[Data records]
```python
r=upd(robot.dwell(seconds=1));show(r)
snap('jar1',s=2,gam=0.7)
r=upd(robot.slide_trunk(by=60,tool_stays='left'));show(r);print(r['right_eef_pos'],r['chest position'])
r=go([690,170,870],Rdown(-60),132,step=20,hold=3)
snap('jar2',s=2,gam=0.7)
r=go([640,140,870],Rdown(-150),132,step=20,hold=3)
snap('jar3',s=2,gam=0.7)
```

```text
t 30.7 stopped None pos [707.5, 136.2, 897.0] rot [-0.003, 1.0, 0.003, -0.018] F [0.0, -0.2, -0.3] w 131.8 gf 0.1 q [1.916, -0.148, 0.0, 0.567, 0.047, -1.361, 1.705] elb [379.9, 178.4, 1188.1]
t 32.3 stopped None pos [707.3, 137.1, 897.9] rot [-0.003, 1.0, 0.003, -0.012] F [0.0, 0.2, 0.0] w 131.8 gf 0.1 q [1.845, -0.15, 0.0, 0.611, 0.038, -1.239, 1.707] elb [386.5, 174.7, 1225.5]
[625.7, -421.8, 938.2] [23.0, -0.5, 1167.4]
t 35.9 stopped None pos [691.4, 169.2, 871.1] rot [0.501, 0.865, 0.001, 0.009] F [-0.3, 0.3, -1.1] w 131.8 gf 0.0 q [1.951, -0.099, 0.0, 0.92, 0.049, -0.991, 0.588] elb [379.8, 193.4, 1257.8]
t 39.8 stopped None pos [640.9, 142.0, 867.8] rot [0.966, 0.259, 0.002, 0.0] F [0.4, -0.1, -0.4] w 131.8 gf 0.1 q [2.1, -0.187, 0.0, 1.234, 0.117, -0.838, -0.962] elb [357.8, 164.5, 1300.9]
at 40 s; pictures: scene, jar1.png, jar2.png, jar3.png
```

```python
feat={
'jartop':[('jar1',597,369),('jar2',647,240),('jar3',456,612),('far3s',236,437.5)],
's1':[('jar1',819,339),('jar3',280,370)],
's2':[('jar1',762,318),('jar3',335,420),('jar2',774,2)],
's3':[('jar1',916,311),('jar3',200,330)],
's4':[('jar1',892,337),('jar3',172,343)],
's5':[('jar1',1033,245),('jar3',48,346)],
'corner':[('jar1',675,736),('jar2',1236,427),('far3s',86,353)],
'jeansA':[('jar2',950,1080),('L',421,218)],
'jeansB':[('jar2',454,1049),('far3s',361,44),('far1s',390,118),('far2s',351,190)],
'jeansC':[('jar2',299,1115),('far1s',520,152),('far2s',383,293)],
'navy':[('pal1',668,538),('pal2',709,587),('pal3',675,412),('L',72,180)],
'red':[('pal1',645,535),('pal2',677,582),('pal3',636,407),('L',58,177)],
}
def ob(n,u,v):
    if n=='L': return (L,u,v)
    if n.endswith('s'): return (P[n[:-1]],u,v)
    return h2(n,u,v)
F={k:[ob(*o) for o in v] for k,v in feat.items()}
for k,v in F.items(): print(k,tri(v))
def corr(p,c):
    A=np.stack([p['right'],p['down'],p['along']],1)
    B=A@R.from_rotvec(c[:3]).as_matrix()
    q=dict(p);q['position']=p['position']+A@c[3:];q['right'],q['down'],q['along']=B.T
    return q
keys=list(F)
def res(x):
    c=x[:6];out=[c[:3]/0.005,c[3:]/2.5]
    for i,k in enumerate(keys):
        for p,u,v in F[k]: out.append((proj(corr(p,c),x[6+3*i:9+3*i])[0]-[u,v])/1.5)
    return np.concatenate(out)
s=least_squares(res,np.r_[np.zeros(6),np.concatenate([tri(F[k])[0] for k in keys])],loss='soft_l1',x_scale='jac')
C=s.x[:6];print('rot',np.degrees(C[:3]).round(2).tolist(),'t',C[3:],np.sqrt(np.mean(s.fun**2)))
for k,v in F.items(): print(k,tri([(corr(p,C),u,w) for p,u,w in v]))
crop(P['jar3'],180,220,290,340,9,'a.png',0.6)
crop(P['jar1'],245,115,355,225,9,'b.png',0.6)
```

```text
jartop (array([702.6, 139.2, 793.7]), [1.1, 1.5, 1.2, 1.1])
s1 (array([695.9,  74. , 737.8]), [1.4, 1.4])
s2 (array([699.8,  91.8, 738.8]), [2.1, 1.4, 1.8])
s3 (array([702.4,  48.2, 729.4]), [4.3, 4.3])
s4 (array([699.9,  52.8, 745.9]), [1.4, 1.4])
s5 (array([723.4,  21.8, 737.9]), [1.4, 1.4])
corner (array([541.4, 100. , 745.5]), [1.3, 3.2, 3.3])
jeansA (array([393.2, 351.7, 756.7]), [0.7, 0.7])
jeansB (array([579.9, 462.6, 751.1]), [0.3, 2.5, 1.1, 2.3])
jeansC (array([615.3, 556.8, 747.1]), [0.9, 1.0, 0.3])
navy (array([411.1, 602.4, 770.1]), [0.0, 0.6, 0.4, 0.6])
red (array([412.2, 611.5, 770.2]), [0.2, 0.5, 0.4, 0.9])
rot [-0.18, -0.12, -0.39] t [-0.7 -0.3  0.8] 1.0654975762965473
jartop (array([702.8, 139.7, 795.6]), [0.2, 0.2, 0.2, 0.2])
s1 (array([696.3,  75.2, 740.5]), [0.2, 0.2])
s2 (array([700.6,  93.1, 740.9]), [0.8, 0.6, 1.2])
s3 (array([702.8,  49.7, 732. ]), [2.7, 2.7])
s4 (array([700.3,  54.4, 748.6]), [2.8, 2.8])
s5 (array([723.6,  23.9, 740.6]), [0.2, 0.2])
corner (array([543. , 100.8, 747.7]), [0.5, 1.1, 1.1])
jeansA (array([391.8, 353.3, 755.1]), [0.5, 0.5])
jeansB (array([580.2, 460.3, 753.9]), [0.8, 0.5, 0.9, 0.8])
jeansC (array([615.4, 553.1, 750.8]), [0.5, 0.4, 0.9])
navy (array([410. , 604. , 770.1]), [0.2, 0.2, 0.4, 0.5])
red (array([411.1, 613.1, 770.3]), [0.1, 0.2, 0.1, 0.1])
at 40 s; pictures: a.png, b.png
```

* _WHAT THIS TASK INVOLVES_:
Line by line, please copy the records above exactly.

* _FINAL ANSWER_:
```python
r=upd(robot.dwell(seconds=1));show(r)
snap('jar1',s=2,gam=0.7)
r=upd(robot.slide_trunk(by=60,tool_stays='left'));show(r);print(r['right_eef_pos'],r['chest position'])
r=go([690,170,870],Rdown(-60),132,step=20,hold=3)
snap('jar2',s=2,gam=0.7)
r=go([640,140,870],Rdown(-150),132,step=20,hold=3)
snap('jar3',s=2,gam=0.7)
```

```text
t 30.7 stopped None pos [707.5, 136.2, 897.0] rot [-0.003, 1.0, 0.003, -0.018] F [0.0, -0.2, -0.3] w 131.8 gf 0.1 q [1.916, -0.148, 0.0, 0.567, 0.047, -1.361, 1.705] elb [379.9, 178.4, 1188.1]
t 32.3 stopped None pos [707.3, 137.1, 897.9] rot [-0.003, 1.0, 0.003, -0.012] F [0.0, 0.2, 0.0] w 131.8 gf 0.1 q [1.845, -0.15, 0.0, 0.611, 0.038, -1.239, 1.707] elb [386.5, 174.7, 1225.5]
[625.7, -421.8, 938.2] [23.0, -0.5, 1167.4]
t 35.9 stopped None pos [691.4, 169.2, 871.1] rot [0.501, 0.865, 0.001, 0.009] F [-0.3, 0.3, -1.1] w 131.8 gf 0.0 q [1.951, -0.099, 0.0, 0.92, 0.049, -0.991, 0.588] elb [379.8, 193.4, 1257.8]
t 39.8 stopped None pos [640.9, 142.0, 867.8] rot [0.966, 0.259, 0.002, 0.0] F [0.4, -0.1, -0.4] w 131.8 gf 0.1 q [2.1, -0.187, 0.0, 1.234, 0.117, -0.838, -0.962] elb [357.8, 164.5, 1300.9]
at 40 s; pictures: scene, jar1.png, jar2.png, jar3.png
```

```python
feat={
'jartop':[('jar1',597,369),('jar2',647,240),('jar3',456,612),('far3s',236,437.5)],
's1':[('jar1',819,339),('jar3',280,370)],
's2':[('jar1',762,318),('jar3',335,420),('jar2',774,2)],
's3':[('jar1',916,311),('jar3',200,330)],
's4':[('jar1',892,337),('jar3',172,343)],
's5':[('jar1',1033,245),('jar3',48,346)],
'corner':[('jar1',675,736),('jar2',1236,427),('far3s',86,353)],
'jeansA':[('jar2',950,1080),('L',421,218)],
'jeansB':[('jar2',454,1049),('far3s',361,44),('far1s',390,118),('far2s',351,190)],
'jeansC':[('jar2',299,1115),('far1s',520,152),('far2s',383,293)],
'navy':[('pal1',668,538),('pal2',709,587),('pal3',675,412),('L',72,180)],
'red':[('pal1',645,535),('pal2',677,582),('pal3',636,407),('L',58,177)],
}
def ob(n,u,v):
    if n=='L': return (L,u,v)
    if n.endswith('s'): return (P[n[:-1]],u,v)
    return h2(n,u,v)
F={k:[ob(*o) for o in v] for k,v in feat.items()}
for k,v in F.items(): print(k,tri(v))
def corr(p,c):
    A=np.stack([p['right'],p['down'],p['along']],1)
    B=A@R.from_rotvec(c[:3]).as_matrix()
    q=dict(p);q['position']=p['position']+A@c[3:];q['right'],q['down'],q['along']=B.T
    return q
keys=list(F)
def res(x):
    c=x[:6];out=[c[:3]/0.005,c[3:]/2.5]
    for i,k in enumerate(keys):
        for p,u,v in F[k]: out.append((proj(corr(p,c),x[6+3*i:9+3*i])[0]-[u,v])/1.5)
    return np.concatenate(out)
s=least_squares(res,np.r_[np.zeros(6),np.concatenate([tri(F[k])[0] for k in keys])],loss='soft_l1',x_scale='jac')
C=s.x[:6];print('rot',np.degrees(C[:3]).round(2).tolist(),'t',C[3:],np.sqrt(np.mean(s.fun**2)))
for k,v in F.items(): print(k,tri([(corr(p,C),u,w) for p,u,w in v]))
crop(P['jar3'],180,220,290,340,9,'a.png',0.6)
crop(P['jar1'],245,115,355,225,9,'b.png',0.6)
```

```text
jartop (array([702.6, 139.2, 793.7]), [1.1, 1.5, 1.2, 1.1])
s1 (array([695.9,  74. , 737.8]), [1.4, 1.4])
s2 (array([699.8,  91.8, 738.8]), [2.1, 1.4, 1.8])
s3 (array([702.4,  48.2, 729.4]), [4.3, 4.3])
s4 (array([699.9,  52.8, 745.9]), [1.4, 1.4])
s5 (array([723.4,  21.8, 737.9]), [1.4, 1.4])
corner (array([541.4, 100. , 745.5]), [1.3, 3.2, 3.3])
jeansA (array([393.2, 351.7, 756.7]), [0.7, 0.7])
jeansB (array([579.9, 462.6, 751.1]), [0.3, 2.5, 1.1, 2.3])
jeansC (array([615.3, 556.8, 747.1]), [0.9, 1.0, 0.3])
navy (array([411.1, 602.4, 770.1]), [0.0, 0.6, 0.4, 0.6])
red (array([412.2, 611.5, 770.2]), [0.2, 0.5, 0.4, 0.9])
rot [-0.18, -0.12, -0.39] t [-0.7 -0.3  0.8] 1.0654975762965473
jartop (array([702.8, 139.7, 795.6]), [0.2, 0.2, 0.2, 0.2])
s1 (array([696.3,  75.2, 740.5]), [0.2, 0.2])
s2 (array([700.6,  93.1, 740.9]), [0.8, 0.6, 1.2])
s3 (array([702.8,  49.7, 732. ]), [2.7, 2.7])
s4 (array([700.3,  54.4, 748.6]), [2.8, 2.8])
s5 (array([723.6,  23.9, 740.6]), [0.2, 0.2])
corner (array([543. , 100.8, 747.7]), [0.5, 1.1, 1.1])
jeansA (array([391.8, 353.3, 755.1]), [0.5, 0.5])
jeansB (array([580.2, 460.3, 753.9]), [0.8, 0.5, 0.9, 0.8])
jeansC (array([615.4, 553.1, 750.8]), [0.5, 0.4, 0.9])
navy (array([410. , 604. , 770.1]), [0.2, 0.2, 0.4, 0.5])
red (array([411.1, 613.1, 770.3]), [0.1, 0.2, 0.1, 0.1])
at 40 s; pictures: a.png, b.png
```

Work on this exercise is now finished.